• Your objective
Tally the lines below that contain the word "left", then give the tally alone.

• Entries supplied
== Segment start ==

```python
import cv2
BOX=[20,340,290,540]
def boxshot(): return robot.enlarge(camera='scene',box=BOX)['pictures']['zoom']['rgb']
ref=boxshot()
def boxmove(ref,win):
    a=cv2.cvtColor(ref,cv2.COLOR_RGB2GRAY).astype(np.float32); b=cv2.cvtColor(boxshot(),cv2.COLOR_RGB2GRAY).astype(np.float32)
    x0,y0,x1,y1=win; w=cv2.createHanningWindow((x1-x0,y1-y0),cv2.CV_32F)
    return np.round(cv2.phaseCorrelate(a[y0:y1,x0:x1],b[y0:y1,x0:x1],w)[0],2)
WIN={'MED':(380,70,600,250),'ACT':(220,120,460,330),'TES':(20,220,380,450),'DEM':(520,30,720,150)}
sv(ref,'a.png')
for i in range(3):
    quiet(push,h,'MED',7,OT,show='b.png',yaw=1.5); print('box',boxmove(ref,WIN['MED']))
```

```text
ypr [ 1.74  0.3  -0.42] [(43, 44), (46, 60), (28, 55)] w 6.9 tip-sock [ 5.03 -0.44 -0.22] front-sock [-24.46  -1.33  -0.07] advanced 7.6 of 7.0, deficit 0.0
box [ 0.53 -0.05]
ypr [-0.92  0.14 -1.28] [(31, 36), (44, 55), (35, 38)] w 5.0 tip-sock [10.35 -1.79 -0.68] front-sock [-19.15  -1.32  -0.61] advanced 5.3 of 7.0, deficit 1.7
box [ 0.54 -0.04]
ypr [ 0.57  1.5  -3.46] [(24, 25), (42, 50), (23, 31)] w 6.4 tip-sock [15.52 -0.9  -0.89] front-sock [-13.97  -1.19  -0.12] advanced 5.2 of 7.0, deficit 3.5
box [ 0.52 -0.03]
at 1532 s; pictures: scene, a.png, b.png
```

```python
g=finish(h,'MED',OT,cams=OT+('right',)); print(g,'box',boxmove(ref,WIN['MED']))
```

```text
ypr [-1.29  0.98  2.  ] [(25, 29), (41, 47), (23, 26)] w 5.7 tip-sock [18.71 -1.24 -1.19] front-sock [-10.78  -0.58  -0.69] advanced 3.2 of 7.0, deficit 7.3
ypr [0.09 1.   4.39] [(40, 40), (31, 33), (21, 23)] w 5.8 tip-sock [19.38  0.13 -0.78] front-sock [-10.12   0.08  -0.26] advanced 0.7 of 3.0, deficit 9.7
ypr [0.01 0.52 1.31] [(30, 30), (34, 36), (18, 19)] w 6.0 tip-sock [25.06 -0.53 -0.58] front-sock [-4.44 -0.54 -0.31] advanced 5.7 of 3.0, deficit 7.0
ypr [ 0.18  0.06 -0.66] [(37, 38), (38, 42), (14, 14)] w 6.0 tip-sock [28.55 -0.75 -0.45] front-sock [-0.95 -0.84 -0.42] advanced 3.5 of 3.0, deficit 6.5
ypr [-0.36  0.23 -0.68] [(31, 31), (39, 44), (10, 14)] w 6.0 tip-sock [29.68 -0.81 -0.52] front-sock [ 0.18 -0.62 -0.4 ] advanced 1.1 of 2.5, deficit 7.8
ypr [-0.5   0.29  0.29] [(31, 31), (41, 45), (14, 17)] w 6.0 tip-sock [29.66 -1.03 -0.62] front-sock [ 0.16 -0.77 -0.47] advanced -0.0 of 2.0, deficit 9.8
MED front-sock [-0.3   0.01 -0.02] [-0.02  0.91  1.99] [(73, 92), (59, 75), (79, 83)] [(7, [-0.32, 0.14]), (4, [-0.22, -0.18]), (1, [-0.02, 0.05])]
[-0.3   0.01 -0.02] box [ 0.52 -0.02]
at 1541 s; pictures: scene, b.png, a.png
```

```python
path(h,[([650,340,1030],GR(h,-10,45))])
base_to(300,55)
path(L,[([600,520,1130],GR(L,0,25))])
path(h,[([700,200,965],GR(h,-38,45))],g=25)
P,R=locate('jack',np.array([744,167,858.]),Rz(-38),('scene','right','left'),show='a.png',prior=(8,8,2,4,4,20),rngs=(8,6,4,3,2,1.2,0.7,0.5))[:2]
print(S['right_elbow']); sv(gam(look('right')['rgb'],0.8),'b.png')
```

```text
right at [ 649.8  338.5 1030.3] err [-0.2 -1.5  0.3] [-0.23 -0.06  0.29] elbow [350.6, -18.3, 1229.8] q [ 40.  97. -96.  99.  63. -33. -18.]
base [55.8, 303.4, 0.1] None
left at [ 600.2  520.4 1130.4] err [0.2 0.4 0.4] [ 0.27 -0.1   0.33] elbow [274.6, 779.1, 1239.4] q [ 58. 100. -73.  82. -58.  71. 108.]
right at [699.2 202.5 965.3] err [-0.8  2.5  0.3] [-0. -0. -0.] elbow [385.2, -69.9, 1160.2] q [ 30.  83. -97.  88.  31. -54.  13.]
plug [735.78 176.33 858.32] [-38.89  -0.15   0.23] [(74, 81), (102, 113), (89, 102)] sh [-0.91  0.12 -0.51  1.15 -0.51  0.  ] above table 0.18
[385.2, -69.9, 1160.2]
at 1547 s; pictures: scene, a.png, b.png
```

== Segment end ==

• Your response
2